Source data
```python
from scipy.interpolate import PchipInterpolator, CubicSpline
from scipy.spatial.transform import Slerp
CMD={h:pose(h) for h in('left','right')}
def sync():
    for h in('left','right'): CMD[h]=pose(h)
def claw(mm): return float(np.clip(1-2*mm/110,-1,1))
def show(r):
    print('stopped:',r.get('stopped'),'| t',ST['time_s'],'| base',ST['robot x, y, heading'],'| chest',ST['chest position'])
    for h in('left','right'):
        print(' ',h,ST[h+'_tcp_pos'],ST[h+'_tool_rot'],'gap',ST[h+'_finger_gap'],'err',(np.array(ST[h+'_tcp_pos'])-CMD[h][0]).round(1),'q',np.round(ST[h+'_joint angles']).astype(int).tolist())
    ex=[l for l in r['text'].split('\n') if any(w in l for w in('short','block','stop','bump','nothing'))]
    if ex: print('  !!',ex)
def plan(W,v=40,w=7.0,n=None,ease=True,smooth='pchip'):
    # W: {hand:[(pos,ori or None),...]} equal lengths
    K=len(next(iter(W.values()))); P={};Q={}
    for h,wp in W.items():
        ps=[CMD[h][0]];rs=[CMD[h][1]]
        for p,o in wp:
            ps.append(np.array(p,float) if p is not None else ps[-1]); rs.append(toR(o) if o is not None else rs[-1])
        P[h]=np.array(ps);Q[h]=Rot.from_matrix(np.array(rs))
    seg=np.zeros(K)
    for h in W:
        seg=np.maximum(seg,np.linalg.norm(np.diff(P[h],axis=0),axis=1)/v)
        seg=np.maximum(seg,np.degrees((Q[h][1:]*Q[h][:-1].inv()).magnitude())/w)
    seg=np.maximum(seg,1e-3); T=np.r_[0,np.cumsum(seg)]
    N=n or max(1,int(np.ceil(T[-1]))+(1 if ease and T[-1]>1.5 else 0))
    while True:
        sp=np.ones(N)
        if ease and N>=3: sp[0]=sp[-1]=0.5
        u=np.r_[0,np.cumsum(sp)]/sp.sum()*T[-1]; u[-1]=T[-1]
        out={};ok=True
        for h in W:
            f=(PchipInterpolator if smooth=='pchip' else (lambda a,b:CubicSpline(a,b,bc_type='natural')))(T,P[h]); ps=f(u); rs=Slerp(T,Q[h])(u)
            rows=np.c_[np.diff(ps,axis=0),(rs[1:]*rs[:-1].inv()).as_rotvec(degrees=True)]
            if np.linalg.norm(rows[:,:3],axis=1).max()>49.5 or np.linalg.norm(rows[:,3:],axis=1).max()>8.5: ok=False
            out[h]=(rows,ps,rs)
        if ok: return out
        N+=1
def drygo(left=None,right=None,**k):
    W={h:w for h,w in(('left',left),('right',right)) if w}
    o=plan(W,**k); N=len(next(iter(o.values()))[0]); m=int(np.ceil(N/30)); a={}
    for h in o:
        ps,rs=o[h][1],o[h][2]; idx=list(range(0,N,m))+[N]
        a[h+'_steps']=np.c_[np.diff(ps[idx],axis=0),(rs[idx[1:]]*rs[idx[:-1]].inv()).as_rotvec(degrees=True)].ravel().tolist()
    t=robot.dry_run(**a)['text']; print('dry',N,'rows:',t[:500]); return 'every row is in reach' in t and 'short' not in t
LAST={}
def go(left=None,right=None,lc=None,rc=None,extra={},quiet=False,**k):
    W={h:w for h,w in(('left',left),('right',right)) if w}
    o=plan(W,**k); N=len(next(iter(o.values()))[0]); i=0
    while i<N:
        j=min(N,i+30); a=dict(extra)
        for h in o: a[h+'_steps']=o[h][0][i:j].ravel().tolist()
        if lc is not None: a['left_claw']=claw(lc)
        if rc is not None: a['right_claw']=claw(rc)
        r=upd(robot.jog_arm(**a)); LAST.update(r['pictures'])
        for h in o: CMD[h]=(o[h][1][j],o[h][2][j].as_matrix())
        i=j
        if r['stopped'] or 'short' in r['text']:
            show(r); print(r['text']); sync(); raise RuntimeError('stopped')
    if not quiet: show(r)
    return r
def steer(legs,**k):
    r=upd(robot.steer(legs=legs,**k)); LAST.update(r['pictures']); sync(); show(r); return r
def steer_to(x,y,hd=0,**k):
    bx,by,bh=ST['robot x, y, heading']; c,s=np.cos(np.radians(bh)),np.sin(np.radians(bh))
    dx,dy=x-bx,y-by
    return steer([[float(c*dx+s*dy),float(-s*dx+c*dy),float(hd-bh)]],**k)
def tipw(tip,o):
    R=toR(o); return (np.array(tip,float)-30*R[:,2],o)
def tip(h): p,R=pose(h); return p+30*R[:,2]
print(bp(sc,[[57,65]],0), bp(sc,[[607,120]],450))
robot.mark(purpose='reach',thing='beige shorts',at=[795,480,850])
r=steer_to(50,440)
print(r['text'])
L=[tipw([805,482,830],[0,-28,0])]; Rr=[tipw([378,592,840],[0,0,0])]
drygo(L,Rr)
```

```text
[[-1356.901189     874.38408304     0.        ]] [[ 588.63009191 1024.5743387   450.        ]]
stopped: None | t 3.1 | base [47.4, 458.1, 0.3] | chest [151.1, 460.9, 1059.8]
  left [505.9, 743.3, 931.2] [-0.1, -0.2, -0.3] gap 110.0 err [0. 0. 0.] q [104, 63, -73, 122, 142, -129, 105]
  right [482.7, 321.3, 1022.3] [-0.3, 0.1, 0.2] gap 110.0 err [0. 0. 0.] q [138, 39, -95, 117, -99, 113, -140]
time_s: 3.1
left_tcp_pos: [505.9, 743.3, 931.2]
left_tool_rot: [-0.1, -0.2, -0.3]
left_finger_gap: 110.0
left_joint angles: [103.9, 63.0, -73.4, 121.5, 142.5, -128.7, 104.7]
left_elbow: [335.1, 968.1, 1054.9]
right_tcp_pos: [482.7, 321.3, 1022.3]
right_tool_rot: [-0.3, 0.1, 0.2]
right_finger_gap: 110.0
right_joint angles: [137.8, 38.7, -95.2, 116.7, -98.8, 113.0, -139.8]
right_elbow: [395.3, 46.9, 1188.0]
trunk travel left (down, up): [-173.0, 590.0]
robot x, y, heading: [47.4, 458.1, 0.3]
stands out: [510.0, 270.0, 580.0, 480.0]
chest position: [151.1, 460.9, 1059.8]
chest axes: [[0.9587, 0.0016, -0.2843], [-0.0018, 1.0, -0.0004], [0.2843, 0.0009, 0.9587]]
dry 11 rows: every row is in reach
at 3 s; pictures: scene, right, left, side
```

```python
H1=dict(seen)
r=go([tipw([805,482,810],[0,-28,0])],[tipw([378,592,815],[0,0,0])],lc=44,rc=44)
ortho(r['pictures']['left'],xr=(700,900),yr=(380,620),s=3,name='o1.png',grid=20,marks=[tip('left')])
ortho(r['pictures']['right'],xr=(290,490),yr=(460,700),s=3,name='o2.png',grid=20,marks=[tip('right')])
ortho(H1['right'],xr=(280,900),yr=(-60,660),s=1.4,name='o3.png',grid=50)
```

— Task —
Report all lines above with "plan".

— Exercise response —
def plan(W,v=40,w=7.0,n=None,ease=True,smooth='pchip'):
    o=plan(W,**k); N=len(next(iter(o.values()))[0]); m=int(np.ceil(N/30)); a={}
    o=plan(W,**k); N=len(next(iter(o.values()))[0]); i=0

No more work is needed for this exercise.